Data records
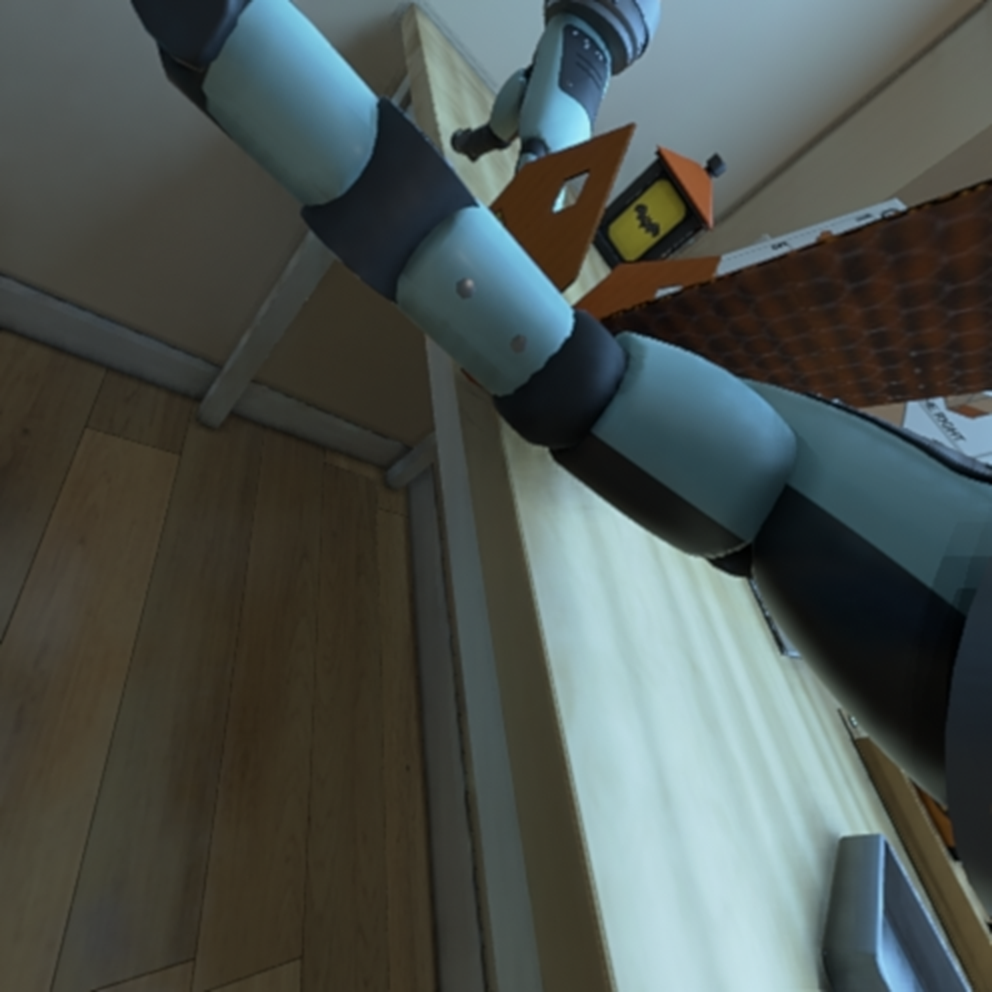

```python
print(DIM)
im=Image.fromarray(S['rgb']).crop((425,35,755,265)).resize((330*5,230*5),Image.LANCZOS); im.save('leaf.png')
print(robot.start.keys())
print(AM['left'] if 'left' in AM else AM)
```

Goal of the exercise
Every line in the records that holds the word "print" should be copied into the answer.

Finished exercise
print(DIM)
print(robot.start.keys())
print(AM['left'] if 'left' in AM else AM)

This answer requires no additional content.